In the 70s and 80s everything power-law was chique, and not all of that power-law-finding was very meaningful. To some approximation, in some parameter range, everything is a power-law. If you put your data on a log-log plot, you can make a linear fit, at least over some range. Yet, strictly speaking nothing really is a power law. And of course music doesn’t really have a 1/f spectrum either. To begin with, because it doesn’t use the full frequency spectrum, most of which we couldn’t hear. Also, Mozart hasn’t been composing since the Big Bang.
Scale-invariance is a property also shared by fractals. When I first heard about Voss and Clarke’s study, I jokingly asked when we’ll be listening to fractal music. Needless to say, I learned that had been said and done when I was still wearing diapers. Google “fractal music” to see where this thought leads you.
I’m not sure what the power-law finding means for the origin of music, but intuitively what it means for what you hear is that music (at least the type we find appealing) lives on the edge between predictability and unpredictability. White noise has a constant spectral density and no autocorrelation. A random walk moving a melody along adjacent pitches has a strong correlation and a 1/f2 spectrum. Somewhere in between are Bach and Adele.
When you turn on the radio, you want to be surprised – but not too much. Popular music today follows quite simple recipes. In most cases, you’ll be able to sing along when the chorus repeats. If you’ve heard a song a dozen times it gets dull though – it’s become too predictable. Symphonies are more complex, but they all have recurring motives and variations around that.

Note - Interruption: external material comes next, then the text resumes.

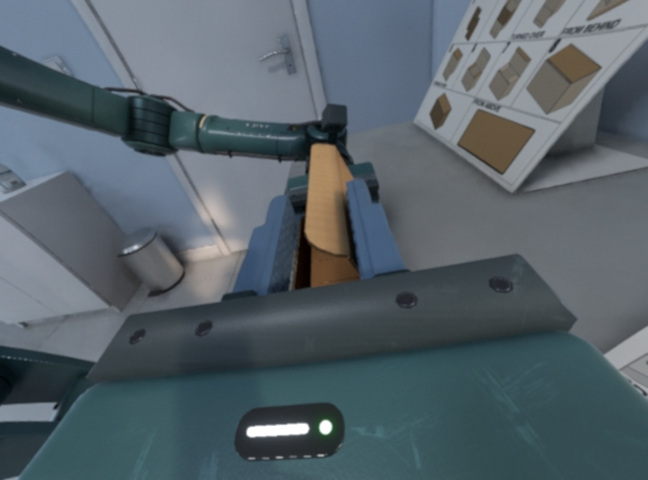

However, the musical edge must have a finite width. For some purposes, music can be more predictable than for others. What amount of predictability we find appealing doesn’t only depend on the occasion, it is also individually different. If you spend a lot of time analyzing pop songs, I suspect what’s in the charts today will sound very repetitive to you, though for the casual listener it arguably has an appeal.
It is tempting to extrapolate this to areas where autocorrelations are less easily measureable than pitch, for example to ideas in the written and spoken form. A scientific paper or a talk needs to strike a balance between the known and the unknown. Repeat too much common knowledge, and you’re obvious. Jump too far, and you’re crazy. The scientific pop stars are the ones on the edge. That also means the pop stars are the ones not too far ahead of their time.
It seems to me today the width of the scientific edge is very thin, maybe too thin. Sometimes, the obvious must be stated just so it remains in awareness. And sometimes the crazy starts making sense if you’ve listened to it often enough.
There’s another lesson. While fashions seem to come back, the cycle never is perfectly periodic, but always comes with a new twist. Thus, when the colors of the 70s will return to haunt us, maybe they’ll come with a metallic shine. And so, my impression that we’re having the same discussions over and over again must be wrong. They can’t be periodic, I am missing a change on longer time scales. History may be self-similar, but it’s not repeating. Though that's one of my all-time favorite songs.